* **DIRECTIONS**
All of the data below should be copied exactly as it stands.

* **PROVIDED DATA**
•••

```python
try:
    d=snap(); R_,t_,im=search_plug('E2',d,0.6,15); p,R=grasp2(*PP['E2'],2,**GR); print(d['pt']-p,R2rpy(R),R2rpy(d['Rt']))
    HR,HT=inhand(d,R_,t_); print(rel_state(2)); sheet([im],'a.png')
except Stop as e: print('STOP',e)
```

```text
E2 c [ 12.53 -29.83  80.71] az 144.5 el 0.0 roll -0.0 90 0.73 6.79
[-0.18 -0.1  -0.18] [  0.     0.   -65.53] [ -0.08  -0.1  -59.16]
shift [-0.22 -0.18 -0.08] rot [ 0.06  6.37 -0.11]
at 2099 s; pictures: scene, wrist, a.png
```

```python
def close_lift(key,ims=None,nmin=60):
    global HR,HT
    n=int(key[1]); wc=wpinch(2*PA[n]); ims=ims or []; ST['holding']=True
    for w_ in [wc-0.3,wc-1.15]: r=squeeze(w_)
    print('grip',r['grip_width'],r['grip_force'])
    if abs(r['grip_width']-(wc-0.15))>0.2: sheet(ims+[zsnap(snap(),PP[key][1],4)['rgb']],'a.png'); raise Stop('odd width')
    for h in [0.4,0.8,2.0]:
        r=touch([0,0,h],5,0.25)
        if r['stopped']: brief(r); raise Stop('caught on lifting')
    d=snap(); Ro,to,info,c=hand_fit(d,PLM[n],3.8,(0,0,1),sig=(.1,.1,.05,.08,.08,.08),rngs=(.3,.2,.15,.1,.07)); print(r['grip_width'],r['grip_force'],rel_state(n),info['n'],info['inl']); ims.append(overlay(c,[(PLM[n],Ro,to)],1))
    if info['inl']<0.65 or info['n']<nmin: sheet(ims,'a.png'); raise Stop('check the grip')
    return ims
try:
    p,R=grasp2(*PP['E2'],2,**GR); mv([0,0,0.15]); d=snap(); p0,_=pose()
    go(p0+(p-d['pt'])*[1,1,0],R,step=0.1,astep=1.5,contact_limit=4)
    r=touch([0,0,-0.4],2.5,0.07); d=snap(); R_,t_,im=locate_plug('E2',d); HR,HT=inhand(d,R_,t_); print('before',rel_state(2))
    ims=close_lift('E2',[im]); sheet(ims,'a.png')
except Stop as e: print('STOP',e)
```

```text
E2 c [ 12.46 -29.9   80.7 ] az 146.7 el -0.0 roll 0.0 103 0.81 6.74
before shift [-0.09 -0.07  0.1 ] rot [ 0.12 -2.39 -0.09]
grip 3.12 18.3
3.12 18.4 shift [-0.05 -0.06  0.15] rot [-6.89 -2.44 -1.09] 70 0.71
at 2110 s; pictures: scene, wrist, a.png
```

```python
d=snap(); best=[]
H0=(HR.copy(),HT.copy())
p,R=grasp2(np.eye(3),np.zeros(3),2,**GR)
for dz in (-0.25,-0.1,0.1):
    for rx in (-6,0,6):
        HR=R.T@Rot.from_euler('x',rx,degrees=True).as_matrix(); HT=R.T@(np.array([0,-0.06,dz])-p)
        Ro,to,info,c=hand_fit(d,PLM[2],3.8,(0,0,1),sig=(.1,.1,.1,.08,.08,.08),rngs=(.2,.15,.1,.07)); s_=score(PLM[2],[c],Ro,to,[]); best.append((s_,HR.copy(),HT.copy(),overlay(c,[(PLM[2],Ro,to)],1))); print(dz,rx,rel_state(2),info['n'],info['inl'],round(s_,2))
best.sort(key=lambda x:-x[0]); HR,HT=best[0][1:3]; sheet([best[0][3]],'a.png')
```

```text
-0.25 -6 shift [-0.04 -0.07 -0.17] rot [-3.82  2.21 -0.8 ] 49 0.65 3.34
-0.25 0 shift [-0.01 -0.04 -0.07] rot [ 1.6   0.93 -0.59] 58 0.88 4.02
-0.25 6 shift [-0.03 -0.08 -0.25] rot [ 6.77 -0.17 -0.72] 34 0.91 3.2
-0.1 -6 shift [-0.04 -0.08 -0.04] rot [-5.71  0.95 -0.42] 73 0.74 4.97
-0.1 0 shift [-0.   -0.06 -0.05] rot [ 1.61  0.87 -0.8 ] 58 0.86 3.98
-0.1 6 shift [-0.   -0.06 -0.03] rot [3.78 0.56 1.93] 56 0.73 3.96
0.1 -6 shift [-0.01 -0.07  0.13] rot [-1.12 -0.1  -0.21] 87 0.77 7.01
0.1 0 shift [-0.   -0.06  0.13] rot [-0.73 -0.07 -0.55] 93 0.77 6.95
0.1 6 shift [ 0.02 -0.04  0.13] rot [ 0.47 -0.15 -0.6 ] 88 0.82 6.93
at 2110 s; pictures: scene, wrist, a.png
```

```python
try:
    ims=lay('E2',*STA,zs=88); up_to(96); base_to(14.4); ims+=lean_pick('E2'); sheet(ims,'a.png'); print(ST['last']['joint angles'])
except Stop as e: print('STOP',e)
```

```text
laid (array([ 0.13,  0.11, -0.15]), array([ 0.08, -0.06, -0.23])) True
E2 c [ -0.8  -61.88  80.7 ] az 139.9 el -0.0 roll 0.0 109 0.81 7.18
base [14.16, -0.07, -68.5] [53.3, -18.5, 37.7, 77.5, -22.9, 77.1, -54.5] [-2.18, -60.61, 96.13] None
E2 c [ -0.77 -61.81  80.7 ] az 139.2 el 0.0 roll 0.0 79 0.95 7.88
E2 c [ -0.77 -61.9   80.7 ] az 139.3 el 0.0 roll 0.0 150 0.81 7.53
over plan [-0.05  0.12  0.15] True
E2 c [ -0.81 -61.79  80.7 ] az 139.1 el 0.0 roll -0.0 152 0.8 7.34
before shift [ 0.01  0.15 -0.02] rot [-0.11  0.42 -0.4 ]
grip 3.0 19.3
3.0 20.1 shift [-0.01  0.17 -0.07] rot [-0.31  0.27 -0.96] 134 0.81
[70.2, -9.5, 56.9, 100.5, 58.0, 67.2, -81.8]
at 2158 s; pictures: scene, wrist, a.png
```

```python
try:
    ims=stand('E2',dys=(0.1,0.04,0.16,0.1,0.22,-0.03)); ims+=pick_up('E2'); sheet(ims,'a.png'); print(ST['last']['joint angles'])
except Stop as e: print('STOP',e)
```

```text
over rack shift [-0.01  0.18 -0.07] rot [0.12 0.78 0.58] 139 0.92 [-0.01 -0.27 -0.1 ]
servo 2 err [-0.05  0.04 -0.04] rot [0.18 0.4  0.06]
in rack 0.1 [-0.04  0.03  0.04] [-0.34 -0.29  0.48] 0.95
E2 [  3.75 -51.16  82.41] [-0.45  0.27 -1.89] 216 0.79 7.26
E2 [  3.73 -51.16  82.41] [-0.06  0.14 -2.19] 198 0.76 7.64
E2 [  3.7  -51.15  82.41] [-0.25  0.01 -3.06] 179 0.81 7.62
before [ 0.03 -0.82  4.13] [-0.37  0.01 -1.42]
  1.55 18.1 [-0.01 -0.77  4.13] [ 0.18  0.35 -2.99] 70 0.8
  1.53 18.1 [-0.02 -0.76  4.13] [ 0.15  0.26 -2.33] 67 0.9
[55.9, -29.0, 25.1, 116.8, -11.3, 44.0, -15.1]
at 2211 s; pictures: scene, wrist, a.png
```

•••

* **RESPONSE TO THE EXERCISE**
```python
try:
    d=snap(); R_,t_,im=search_plug('E2',d,0.6,15); p,R=grasp2(*PP['E2'],2,**GR); print(d['pt']-p,R2rpy(R),R2rpy(d['Rt']))
    HR,HT=inhand(d,R_,t_); print(rel_state(2)); sheet([im],'a.png')
except Stop as e: print('STOP',e)
```

```text
E2 c [ 12.53 -29.83  80.71] az 144.5 el 0.0 roll -0.0 90 0.73 6.79
[-0.18 -0.1  -0.18] [  0.     0.   -65.53] [ -0.08  -0.1  -59.16]
shift [-0.22 -0.18 -0.08] rot [ 0.06  6.37 -0.11]
at 2099 s; pictures: scene, wrist, a.png
```

```python
def close_lift(key,ims=None,nmin=60):
    global HR,HT
    n=int(key[1]); wc=wpinch(2*PA[n]); ims=ims or []; ST['holding']=True
    for w_ in [wc-0.3,wc-1.15]: r=squeeze(w_)
    print('grip',r['grip_width'],r['grip_force'])
    if abs(r['grip_width']-(wc-0.15))>0.2: sheet(ims+[zsnap(snap(),PP[key][1],4)['rgb']],'a.png'); raise Stop('odd width')
    for h in [0.4,0.8,2.0]:
        r=touch([0,0,h],5,0.25)
        if r['stopped']: brief(r); raise Stop('caught on lifting')
    d=snap(); Ro,to,info,c=hand_fit(d,PLM[n],3.8,(0,0,1),sig=(.1,.1,.05,.08,.08,.08),rngs=(.3,.2,.15,.1,.07)); print(r['grip_width'],r['grip_force'],rel_state(n),info['n'],info['inl']); ims.append(overlay(c,[(PLM[n],Ro,to)],1))
    if info['inl']<0.65 or info['n']<nmin: sheet(ims,'a.png'); raise Stop('check the grip')
    return ims
try:
    p,R=grasp2(*PP['E2'],2,**GR); mv([0,0,0.15]); d=snap(); p0,_=pose()
    go(p0+(p-d['pt'])*[1,1,0],R,step=0.1,astep=1.5,contact_limit=4)
    r=touch([0,0,-0.4],2.5,0.07); d=snap(); R_,t_,im=locate_plug('E2',d); HR,HT=inhand(d,R_,t_); print('before',rel_state(2))
    ims=close_lift('E2',[im]); sheet(ims,'a.png')
except Stop as e: print('STOP',e)
```

```text
E2 c [ 12.46 -29.9   80.7 ] az 146.7 el -0.0 roll 0.0 103 0.81 6.74
before shift [-0.09 -0.07  0.1 ] rot [ 0.12 -2.39 -0.09]
grip 3.12 18.3
3.12 18.4 shift [-0.05 -0.06  0.15] rot [-6.89 -2.44 -1.09] 70 0.71
at 2110 s; pictures: scene, wrist, a.png
```

```python
d=snap(); best=[]
H0=(HR.copy(),HT.copy())
p,R=grasp2(np.eye(3),np.zeros(3),2,**GR)
for dz in (-0.25,-0.1,0.1):
    for rx in (-6,0,6):
        HR=R.T@Rot.from_euler('x',rx,degrees=True).as_matrix(); HT=R.T@(np.array([0,-0.06,dz])-p)
        Ro,to,info,c=hand_fit(d,PLM[2],3.8,(0,0,1),sig=(.1,.1,.1,.08,.08,.08),rngs=(.2,.15,.1,.07)); s_=score(PLM[2],[c],Ro,to,[]); best.append((s_,HR.copy(),HT.copy(),overlay(c,[(PLM[2],Ro,to)],1))); print(dz,rx,rel_state(2),info['n'],info['inl'],round(s_,2))
best.sort(key=lambda x:-x[0]); HR,HT=best[0][1:3]; sheet([best[0][3]],'a.png')
```

```text
-0.25 -6 shift [-0.04 -0.07 -0.17] rot [-3.82  2.21 -0.8 ] 49 0.65 3.34
-0.25 0 shift [-0.01 -0.04 -0.07] rot [ 1.6   0.93 -0.59] 58 0.88 4.02
-0.25 6 shift [-0.03 -0.08 -0.25] rot [ 6.77 -0.17 -0.72] 34 0.91 3.2
-0.1 -6 shift [-0.04 -0.08 -0.04] rot [-5.71  0.95 -0.42] 73 0.74 4.97
-0.1 0 shift [-0.   -0.06 -0.05] rot [ 1.61  0.87 -0.8 ] 58 0.86 3.98
-0.1 6 shift [-0.   -0.06 -0.03] rot [3.78 0.56 1.93] 56 0.73 3.96
0.1 -6 shift [-0.01 -0.07  0.13] rot [-1.12 -0.1  -0.21] 87 0.77 7.01
0.1 0 shift [-0.   -0.06  0.13] rot [-0.73 -0.07 -0.55] 93 0.77 6.95
0.1 6 shift [ 0.02 -0.04  0.13] rot [ 0.47 -0.15 -0.6 ] 88 0.82 6.93
at 2110 s; pictures: scene, wrist, a.png
```

```python
try:
    ims=lay('E2',*STA,zs=88); up_to(96); base_to(14.4); ims+=lean_pick('E2'); sheet(ims,'a.png'); print(ST['last']['joint angles'])
except Stop as e: print('STOP',e)
```

```text
laid (array([ 0.13,  0.11, -0.15]), array([ 0.08, -0.06, -0.23])) True
E2 c [ -0.8  -61.88  80.7 ] az 139.9 el -0.0 roll 0.0 109 0.81 7.18
base [14.16, -0.07, -68.5] [53.3, -18.5, 37.7, 77.5, -22.9, 77.1, -54.5] [-2.18, -60.61, 96.13] None
E2 c [ -0.77 -61.81  80.7 ] az 139.2 el 0.0 roll 0.0 79 0.95 7.88
E2 c [ -0.77 -61.9   80.7 ] az 139.3 el 0.0 roll 0.0 150 0.81 7.53
over plan [-0.05  0.12  0.15] True
E2 c [ -0.81 -61.79  80.7 ] az 139.1 el 0.0 roll -0.0 152 0.8 7.34
before shift [ 0.01  0.15 -0.02] rot [-0.11  0.42 -0.4 ]
grip 3.0 19.3
3.0 20.1 shift [-0.01  0.17 -0.07] rot [-0.31  0.27 -0.96] 134 0.81
[70.2, -9.5, 56.9, 100.5, 58.0, 67.2, -81.8]
at 2158 s; pictures: scene, wrist, a.png
```

```python
try:
    ims=stand('E2',dys=(0.1,0.04,0.16,0.1,0.22,-0.03)); ims+=pick_up('E2'); sheet(ims,'a.png'); print(ST['last']['joint angles'])
except Stop as e: print('STOP',e)
```

```text
over rack shift [-0.01  0.18 -0.07] rot [0.12 0.78 0.58] 139 0.92 [-0.01 -0.27 -0.1 ]
servo 2 err [-0.05  0.04 -0.04] rot [0.18 0.4  0.06]
in rack 0.1 [-0.04  0.03  0.04] [-0.34 -0.29  0.48] 0.95
E2 [  3.75 -51.16  82.41] [-0.45  0.27 -1.89] 216 0.79 7.26
E2 [  3.73 -51.16  82.41] [-0.06  0.14 -2.19] 198 0.76 7.64
E2 [  3.7  -51.15  82.41] [-0.25  0.01 -3.06] 179 0.81 7.62
before [ 0.03 -0.82  4.13] [-0.37  0.01 -1.42]
  1.55 18.1 [-0.01 -0.77  4.13] [ 0.18  0.35 -2.99] 70 0.8
  1.53 18.1 [-0.02 -0.76  4.13] [ 0.15  0.26 -2.33] 67 0.9
[55.9, -29.0, 25.1, 116.8, -11.3, 44.0, -15.1]
at 2211 s; pictures: scene, wrist, a.png
```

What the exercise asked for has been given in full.